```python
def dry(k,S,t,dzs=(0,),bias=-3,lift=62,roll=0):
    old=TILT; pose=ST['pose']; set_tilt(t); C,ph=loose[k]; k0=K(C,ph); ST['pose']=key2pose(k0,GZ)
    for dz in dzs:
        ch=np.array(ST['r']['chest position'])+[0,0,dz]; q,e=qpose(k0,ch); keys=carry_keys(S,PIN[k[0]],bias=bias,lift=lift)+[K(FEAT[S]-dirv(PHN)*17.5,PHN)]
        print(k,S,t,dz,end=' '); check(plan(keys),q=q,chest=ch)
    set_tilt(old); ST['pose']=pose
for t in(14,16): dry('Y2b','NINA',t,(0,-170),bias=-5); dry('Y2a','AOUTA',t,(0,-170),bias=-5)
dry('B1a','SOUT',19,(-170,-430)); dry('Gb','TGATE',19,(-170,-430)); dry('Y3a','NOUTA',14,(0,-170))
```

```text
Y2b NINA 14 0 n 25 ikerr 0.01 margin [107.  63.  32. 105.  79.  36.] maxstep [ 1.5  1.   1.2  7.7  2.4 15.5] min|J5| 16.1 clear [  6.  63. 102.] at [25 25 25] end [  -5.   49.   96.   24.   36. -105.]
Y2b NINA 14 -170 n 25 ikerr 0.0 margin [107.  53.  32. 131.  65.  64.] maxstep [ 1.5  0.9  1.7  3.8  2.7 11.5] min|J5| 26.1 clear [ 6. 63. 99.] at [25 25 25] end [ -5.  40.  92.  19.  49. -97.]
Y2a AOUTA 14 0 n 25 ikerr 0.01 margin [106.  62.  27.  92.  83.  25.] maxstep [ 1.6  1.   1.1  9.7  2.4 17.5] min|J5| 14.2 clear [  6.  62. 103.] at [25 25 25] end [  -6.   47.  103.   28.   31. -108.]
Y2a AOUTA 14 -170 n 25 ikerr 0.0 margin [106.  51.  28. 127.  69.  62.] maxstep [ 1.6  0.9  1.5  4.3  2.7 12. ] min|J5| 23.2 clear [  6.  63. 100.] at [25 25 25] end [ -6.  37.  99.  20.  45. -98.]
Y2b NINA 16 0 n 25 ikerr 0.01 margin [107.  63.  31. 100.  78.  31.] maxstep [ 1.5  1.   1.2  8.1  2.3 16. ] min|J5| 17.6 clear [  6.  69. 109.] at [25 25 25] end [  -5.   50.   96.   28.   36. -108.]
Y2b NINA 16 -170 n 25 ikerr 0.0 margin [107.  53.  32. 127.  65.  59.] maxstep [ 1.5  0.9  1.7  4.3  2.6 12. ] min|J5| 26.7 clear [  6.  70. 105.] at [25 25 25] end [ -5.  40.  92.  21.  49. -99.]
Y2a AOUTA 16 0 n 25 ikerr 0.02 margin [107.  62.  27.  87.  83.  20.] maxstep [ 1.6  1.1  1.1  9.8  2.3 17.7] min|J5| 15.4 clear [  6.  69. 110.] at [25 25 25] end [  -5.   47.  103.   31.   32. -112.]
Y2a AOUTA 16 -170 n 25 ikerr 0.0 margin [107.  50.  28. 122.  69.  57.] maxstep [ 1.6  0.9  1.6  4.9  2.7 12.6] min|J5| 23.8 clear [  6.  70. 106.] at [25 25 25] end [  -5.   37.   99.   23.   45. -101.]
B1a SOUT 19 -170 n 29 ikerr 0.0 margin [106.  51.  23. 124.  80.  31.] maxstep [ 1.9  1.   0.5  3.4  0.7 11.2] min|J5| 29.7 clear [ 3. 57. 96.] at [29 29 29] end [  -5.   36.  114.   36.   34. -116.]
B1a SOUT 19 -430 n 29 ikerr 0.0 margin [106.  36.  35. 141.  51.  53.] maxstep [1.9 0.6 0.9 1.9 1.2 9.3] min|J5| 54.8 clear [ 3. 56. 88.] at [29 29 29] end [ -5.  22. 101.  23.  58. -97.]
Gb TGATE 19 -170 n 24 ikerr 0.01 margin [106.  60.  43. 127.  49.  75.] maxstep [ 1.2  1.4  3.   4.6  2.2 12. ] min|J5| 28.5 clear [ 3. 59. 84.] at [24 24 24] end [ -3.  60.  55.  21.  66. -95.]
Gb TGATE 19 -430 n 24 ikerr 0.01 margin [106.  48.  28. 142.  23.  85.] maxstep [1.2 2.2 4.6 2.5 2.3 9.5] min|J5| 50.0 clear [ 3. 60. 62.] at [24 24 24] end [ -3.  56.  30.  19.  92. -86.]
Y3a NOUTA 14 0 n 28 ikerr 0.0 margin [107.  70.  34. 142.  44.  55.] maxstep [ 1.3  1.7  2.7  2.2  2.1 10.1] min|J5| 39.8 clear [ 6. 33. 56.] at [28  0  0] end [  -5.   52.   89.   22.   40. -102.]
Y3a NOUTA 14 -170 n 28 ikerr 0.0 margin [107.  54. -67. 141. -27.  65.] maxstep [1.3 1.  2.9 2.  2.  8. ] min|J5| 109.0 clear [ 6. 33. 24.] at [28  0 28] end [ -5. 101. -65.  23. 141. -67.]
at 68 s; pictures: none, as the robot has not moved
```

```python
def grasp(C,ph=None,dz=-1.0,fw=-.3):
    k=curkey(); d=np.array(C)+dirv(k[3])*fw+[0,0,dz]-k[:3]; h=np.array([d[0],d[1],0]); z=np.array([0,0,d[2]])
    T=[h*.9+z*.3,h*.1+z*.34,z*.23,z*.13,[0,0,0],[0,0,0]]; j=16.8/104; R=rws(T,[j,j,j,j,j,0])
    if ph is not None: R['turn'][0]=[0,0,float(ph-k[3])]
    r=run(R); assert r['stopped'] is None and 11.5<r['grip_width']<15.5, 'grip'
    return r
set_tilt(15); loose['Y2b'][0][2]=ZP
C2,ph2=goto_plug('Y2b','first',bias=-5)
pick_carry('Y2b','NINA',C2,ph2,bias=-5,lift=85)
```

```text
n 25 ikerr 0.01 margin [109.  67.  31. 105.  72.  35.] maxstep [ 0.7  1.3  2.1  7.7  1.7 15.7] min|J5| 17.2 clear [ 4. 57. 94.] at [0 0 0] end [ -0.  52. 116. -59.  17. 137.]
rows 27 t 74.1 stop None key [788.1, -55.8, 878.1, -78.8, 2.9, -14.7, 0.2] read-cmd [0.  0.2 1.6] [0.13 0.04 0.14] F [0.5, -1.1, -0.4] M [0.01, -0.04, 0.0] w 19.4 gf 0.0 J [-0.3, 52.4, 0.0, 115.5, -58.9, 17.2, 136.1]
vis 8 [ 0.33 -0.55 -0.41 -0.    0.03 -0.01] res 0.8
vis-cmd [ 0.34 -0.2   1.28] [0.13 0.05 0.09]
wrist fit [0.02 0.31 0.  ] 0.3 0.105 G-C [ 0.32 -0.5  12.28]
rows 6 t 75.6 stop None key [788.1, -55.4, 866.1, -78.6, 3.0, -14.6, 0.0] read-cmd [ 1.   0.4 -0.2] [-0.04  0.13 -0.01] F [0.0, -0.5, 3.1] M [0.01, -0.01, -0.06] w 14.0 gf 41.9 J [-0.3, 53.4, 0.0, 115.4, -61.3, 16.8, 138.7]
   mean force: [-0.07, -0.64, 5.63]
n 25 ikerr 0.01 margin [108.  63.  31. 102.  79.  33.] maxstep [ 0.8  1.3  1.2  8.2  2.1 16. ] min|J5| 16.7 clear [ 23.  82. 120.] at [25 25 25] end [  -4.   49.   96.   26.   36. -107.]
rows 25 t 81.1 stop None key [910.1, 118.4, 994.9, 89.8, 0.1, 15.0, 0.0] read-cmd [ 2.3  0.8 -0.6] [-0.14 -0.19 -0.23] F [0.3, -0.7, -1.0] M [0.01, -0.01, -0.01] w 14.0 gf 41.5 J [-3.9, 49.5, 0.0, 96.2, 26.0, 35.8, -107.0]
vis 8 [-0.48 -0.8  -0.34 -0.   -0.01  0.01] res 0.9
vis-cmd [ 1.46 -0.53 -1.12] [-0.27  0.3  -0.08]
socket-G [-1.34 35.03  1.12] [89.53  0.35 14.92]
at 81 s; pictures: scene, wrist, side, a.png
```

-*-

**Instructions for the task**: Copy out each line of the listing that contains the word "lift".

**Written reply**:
def dry(k,S,t,dzs=(0,),bias=-3,lift=62,roll=0):
        ch=np.array(ST['r']['chest position'])+[0,0,dz]; q,e=qpose(k0,ch); keys=carry_keys(S,PIN[k[0]],bias=bias,lift=lift)+[K(FEAT[S]-dirv(PHN)*17.5,PHN)]
pick_carry('Y2b','NINA',C2,ph2,bias=-5,lift=85)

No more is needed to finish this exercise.